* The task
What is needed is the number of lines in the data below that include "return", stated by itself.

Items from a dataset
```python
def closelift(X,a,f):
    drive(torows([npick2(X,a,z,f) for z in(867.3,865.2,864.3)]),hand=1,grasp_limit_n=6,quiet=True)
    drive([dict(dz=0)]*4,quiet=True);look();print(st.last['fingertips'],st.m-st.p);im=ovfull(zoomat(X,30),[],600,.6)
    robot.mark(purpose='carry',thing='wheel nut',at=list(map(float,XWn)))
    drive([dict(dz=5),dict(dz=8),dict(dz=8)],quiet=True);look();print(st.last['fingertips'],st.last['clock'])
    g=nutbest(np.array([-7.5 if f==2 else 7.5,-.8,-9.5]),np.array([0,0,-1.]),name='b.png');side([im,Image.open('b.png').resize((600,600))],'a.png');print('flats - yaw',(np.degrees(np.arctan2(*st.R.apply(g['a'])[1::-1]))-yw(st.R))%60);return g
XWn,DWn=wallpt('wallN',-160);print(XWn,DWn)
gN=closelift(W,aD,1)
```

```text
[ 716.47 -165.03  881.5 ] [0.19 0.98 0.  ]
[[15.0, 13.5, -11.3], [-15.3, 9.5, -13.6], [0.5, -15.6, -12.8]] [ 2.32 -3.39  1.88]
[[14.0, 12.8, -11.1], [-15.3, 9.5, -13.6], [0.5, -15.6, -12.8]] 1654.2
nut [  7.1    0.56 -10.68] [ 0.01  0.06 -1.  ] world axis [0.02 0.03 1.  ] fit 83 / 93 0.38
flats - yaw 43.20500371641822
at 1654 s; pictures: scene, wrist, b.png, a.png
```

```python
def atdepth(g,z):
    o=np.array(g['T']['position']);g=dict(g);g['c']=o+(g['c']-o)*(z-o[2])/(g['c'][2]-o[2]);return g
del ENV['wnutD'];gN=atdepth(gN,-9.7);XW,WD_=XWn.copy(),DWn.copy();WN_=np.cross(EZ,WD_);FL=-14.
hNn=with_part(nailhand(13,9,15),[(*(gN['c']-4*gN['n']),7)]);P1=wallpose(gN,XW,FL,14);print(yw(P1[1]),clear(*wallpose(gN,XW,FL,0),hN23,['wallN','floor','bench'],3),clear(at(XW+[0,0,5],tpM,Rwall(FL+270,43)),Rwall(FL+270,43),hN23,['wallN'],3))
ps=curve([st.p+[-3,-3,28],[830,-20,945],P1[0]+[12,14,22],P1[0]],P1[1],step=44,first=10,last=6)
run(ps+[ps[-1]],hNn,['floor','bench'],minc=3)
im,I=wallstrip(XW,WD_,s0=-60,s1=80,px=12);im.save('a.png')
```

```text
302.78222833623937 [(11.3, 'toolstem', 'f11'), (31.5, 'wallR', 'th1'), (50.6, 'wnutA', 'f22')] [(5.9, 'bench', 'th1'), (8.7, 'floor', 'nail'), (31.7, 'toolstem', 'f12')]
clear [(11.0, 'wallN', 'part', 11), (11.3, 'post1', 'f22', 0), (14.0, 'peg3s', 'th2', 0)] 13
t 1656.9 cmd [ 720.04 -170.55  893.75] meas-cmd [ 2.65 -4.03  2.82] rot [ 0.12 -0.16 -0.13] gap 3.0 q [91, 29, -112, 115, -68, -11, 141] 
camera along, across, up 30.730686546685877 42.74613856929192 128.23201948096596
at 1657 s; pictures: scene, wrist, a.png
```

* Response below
2